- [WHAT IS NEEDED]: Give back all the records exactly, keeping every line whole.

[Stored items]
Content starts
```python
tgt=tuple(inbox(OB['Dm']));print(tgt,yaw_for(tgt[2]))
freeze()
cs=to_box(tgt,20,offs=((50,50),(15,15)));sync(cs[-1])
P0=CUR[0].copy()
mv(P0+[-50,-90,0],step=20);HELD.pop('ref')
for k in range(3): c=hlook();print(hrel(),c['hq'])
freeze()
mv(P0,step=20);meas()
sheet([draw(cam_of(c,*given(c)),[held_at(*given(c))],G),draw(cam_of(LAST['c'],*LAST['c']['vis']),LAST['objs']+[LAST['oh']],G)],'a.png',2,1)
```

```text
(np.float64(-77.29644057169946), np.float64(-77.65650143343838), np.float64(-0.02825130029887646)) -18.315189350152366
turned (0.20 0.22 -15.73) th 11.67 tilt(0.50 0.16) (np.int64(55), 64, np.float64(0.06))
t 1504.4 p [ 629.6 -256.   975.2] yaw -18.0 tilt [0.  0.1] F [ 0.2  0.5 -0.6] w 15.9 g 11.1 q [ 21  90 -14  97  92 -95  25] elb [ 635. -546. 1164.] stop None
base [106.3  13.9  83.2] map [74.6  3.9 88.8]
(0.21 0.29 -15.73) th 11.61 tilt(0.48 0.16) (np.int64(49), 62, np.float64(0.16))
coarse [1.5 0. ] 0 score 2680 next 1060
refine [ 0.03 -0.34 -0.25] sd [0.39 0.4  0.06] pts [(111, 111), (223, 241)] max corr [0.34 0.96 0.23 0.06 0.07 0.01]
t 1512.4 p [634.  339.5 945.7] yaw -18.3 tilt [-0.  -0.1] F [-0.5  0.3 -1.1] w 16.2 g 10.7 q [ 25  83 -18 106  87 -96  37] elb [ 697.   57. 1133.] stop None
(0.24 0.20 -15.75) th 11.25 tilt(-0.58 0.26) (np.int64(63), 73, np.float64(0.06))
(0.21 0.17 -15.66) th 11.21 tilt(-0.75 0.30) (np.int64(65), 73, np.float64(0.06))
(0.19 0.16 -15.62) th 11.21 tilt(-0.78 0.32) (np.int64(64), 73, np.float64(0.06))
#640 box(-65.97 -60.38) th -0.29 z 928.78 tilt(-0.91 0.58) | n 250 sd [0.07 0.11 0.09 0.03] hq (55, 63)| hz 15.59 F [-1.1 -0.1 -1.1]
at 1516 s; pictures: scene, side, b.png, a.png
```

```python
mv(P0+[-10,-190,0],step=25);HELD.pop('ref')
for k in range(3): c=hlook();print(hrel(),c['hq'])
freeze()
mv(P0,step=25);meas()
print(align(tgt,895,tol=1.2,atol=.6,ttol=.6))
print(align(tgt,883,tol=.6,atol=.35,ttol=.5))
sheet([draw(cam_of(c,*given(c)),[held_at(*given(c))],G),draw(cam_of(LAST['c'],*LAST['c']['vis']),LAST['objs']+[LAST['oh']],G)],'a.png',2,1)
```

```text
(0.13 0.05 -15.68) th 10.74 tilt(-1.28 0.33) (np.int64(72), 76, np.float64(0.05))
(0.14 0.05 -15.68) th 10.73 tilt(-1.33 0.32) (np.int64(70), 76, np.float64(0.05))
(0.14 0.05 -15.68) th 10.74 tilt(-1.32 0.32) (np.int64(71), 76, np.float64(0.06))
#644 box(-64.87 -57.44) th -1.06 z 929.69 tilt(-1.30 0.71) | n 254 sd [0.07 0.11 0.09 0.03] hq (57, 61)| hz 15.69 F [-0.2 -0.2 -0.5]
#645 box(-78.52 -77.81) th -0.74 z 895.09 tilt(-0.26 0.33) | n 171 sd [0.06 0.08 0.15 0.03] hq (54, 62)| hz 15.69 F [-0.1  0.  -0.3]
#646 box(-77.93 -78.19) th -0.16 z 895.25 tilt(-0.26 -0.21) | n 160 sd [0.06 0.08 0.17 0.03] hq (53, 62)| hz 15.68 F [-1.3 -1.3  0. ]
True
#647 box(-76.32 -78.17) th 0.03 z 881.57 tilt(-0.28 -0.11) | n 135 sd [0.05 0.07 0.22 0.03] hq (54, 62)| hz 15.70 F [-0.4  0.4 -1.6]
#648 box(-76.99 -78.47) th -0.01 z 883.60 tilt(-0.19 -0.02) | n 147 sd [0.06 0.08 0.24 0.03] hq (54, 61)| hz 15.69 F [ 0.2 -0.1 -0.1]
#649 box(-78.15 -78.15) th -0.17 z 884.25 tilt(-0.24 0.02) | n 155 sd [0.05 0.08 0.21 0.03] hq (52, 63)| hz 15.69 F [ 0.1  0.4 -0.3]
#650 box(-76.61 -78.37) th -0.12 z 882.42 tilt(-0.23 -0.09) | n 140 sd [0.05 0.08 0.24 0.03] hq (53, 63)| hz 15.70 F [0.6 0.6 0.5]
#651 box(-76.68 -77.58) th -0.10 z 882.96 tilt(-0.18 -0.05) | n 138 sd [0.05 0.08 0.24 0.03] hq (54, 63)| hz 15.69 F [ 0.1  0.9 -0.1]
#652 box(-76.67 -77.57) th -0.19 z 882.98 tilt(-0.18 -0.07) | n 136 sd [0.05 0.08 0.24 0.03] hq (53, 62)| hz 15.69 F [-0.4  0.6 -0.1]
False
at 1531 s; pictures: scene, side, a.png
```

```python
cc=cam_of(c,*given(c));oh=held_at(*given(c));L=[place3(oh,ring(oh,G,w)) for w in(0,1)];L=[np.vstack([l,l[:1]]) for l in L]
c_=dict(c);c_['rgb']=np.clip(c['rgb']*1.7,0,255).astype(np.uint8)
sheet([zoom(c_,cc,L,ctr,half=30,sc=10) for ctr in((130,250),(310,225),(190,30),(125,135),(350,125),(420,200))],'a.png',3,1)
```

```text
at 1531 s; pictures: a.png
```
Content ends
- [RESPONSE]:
```python
tgt=tuple(inbox(OB['Dm']));print(tgt,yaw_for(tgt[2]))
freeze()
cs=to_box(tgt,20,offs=((50,50),(15,15)));sync(cs[-1])
P0=CUR[0].copy()
mv(P0+[-50,-90,0],step=20);HELD.pop('ref')
for k in range(3): c=hlook();print(hrel(),c['hq'])
freeze()
mv(P0,step=20);meas()
sheet([draw(cam_of(c,*given(c)),[held_at(*given(c))],G),draw(cam_of(LAST['c'],*LAST['c']['vis']),LAST['objs']+[LAST['oh']],G)],'a.png',2,1)
```

```text
(np.float64(-77.29644057169946), np.float64(-77.65650143343838), np.float64(-0.02825130029887646)) -18.315189350152366
turned (0.20 0.22 -15.73) th 11.67 tilt(0.50 0.16) (np.int64(55), 64, np.float64(0.06))
t 1504.4 p [ 629.6 -256.   975.2] yaw -18.0 tilt [0.  0.1] F [ 0.2  0.5 -0.6] w 15.9 g 11.1 q [ 21  90 -14  97  92 -95  25] elb [ 635. -546. 1164.] stop None
base [106.3  13.9  83.2] map [74.6  3.9 88.8]
(0.21 0.29 -15.73) th 11.61 tilt(0.48 0.16) (np.int64(49), 62, np.float64(0.16))
coarse [1.5 0. ] 0 score 2680 next 1060
refine [ 0.03 -0.34 -0.25] sd [0.39 0.4  0.06] pts [(111, 111), (223, 241)] max corr [0.34 0.96 0.23 0.06 0.07 0.01]
t 1512.4 p [634.  339.5 945.7] yaw -18.3 tilt [-0.  -0.1] F [-0.5  0.3 -1.1] w 16.2 g 10.7 q [ 25  83 -18 106  87 -96  37] elb [ 697.   57. 1133.] stop None
(0.24 0.20 -15.75) th 11.25 tilt(-0.58 0.26) (np.int64(63), 73, np.float64(0.06))
(0.21 0.17 -15.66) th 11.21 tilt(-0.75 0.30) (np.int64(65), 73, np.float64(0.06))
(0.19 0.16 -15.62) th 11.21 tilt(-0.78 0.32) (np.int64(64), 73, np.float64(0.06))
#640 box(-65.97 -60.38) th -0.29 z 928.78 tilt(-0.91 0.58) | n 250 sd [0.07 0.11 0.09 0.03] hq (55, 63)| hz 15.59 F [-1.1 -0.1 -1.1]
at 1516 s; pictures: scene, side, b.png, a.png
```

```python
mv(P0+[-10,-190,0],step=25);HELD.pop('ref')
for k in range(3): c=hlook();print(hrel(),c['hq'])
freeze()
mv(P0,step=25);meas()
print(align(tgt,895,tol=1.2,atol=.6,ttol=.6))
print(align(tgt,883,tol=.6,atol=.35,ttol=.5))
sheet([draw(cam_of(c,*given(c)),[held_at(*given(c))],G),draw(cam_of(LAST['c'],*LAST['c']['vis']),LAST['objs']+[LAST['oh']],G)],'a.png',2,1)
```

```text
(0.13 0.05 -15.68) th 10.74 tilt(-1.28 0.33) (np.int64(72), 76, np.float64(0.05))
(0.14 0.05 -15.68) th 10.73 tilt(-1.33 0.32) (np.int64(70), 76, np.float64(0.05))
(0.14 0.05 -15.68) th 10.74 tilt(-1.32 0.32) (np.int64(71), 76, np.float64(0.06))
#644 box(-64.87 -57.44) th -1.06 z 929.69 tilt(-1.30 0.71) | n 254 sd [0.07 0.11 0.09 0.03] hq (57, 61)| hz 15.69 F [-0.2 -0.2 -0.5]
#645 box(-78.52 -77.81) th -0.74 z 895.09 tilt(-0.26 0.33) | n 171 sd [0.06 0.08 0.15 0.03] hq (54, 62)| hz 15.69 F [-0.1  0.  -0.3]
#646 box(-77.93 -78.19) th -0.16 z 895.25 tilt(-0.26 -0.21) | n 160 sd [0.06 0.08 0.17 0.03] hq (53, 62)| hz 15.68 F [-1.3 -1.3  0. ]
True
#647 box(-76.32 -78.17) th 0.03 z 881.57 tilt(-0.28 -0.11) | n 135 sd [0.05 0.07 0.22 0.03] hq (54, 62)| hz 15.70 F [-0.4  0.4 -1.6]
#648 box(-76.99 -78.47) th -0.01 z 883.60 tilt(-0.19 -0.02) | n 147 sd [0.06 0.08 0.24 0.03] hq (54, 61)| hz 15.69 F [ 0.2 -0.1 -0.1]
#649 box(-78.15 -78.15) th -0.17 z 884.25 tilt(-0.24 0.02) | n 155 sd [0.05 0.08 0.21 0.03] hq (52, 63)| hz 15.69 F [ 0.1  0.4 -0.3]
#650 box(-76.61 -78.37) th -0.12 z 882.42 tilt(-0.23 -0.09) | n 140 sd [0.05 0.08 0.24 0.03] hq (53, 63)| hz 15.70 F [0.6 0.6 0.5]
#651 box(-76.68 -77.58) th -0.10 z 882.96 tilt(-0.18 -0.05) | n 138 sd [0.05 0.08 0.24 0.03] hq (54, 63)| hz 15.69 F [ 0.1  0.9 -0.1]
#652 box(-76.67 -77.57) th -0.19 z 882.98 tilt(-0.18 -0.07) | n 136 sd [0.05 0.08 0.24 0.03] hq (53, 62)| hz 15.69 F [-0.4  0.6 -0.1]
False
at 1531 s; pictures: scene, side, a.png
```

```python
cc=cam_of(c,*given(c));oh=held_at(*given(c));L=[place3(oh,ring(oh,G,w)) for w in(0,1)];L=[np.vstack([l,l[:1]]) for l in L]
c_=dict(c);c_['rgb']=np.clip(c['rgb']*1.7,0,255).astype(np.uint8)
sheet([zoom(c_,cc,L,ctr,half=30,sc=10) for ctr in((130,250),(310,225),(190,30),(125,135),(350,125),(420,200))],'a.png',3,1)
```

```text
at 1531 s; pictures: a.png
```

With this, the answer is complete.